Regression: Problem with indexing of JumpProblem
Also one case which did not work still does.
using ModelingToolkit, JumpProcesses
@parameters p d
@variables t X(t)
rate1 = p
rate2 = X*d
affect1 = [X ~ X + 1]
affect2 = [X ~ X - 1]
j1 = ConstantRateJump(rate1, affect1)
j2 = ConstantRateJump(rate2, affect2)
# Works.
@mtkbuild js = JumpSystem([j1, j2], t, [X], [p,d])
dprob = DiscreteProblem(js, [X => 15], (0.0, 10.), [p => 2.0, d => 0.5])
jprob = JumpProblem(js, dprob, Direct())
sol = solve(jprob, SSAStepper())
jprob[X]
jprob[[X]] # Error (regression)
jprob[(X,)] # Error, did error previously.
Yeah, JumpProcesses should not have a getindex method for JumpProblem. Those tests are marked as broken
Glad to hear that it is under control. I am a bit confused though, was this feature intentionally withdrawn for now? Maybe more importantly, it is intended to re introduce this type of indexing?

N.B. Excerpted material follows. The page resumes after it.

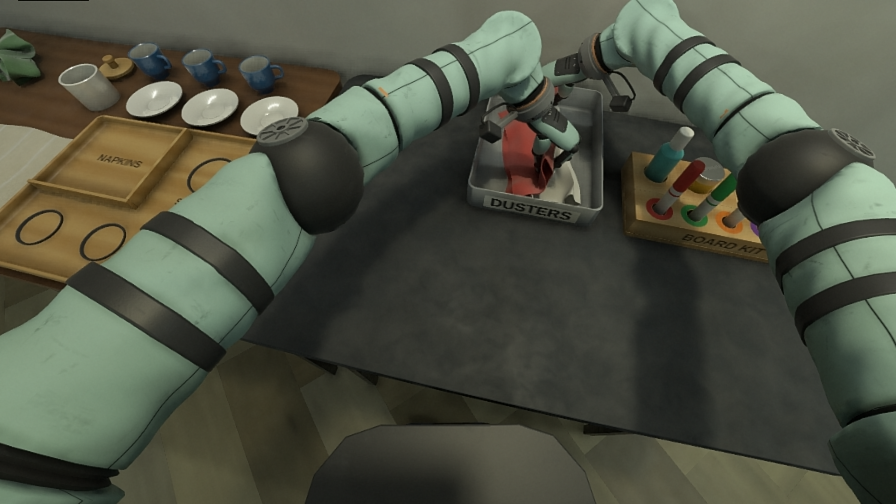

It wasn't intentionally withdrawn, just that it was in a way inevitable. It's a problem sort of unique to Julia. There are two ways out of this:
- JumpProcesses removes the
getindexmethod - The
getindexmethod in SciMLBase is redefined to apply to apply to all of these types exceptAbstractJumpProblem:
julia> subtypes(SciMLBase.AbstractSciMLProblem)
5-element Vector{Any}:
SciMLBase.AbstractDEProblem
SciMLBase.AbstractEnsembleProblem
SciMLBase.AbstractIntegralProblem
SciMLBase.AbstractLinearProblem
SciMLBase.AbstractOptimizationProblem
julia> subtypes(SciMLBase.AbstractDEProblem)
9-element Vector{Any}:
SciMLBase.AbstractDAEProblem
SciMLBase.AbstractDDEProblem
SciMLBase.AbstractJumpProblem
SciMLBase.AbstractNoiseProblem
SciMLBase.AbstractNonlinearProblem
SciMLBase.AbstractODEProblem
SciMLBase.AbstractPDEProblem
SciMLBase.AbstractRODEProblem
SciMLBase.AbstractSDDEProblem
This sort of thing crops up a lot in Julia, where you want a subtype to just wrap another type and yet forwarding the method can lead to unintentional ambiguities down the line, despite the fact that no semantic guarantees were broken
got it, makes sense. thanks again for helping improve the indexing test :)
The getindex method in SciMLBase is redefined to apply to apply to all of these types except AbstractJumpProblem:
We might want to do something of the sort. In particular, some AbstractConcreteSciMLProblem or something, and then better define the interface on that, where everything has a u0, etc. This would be a good part of making our interface definitions more exact.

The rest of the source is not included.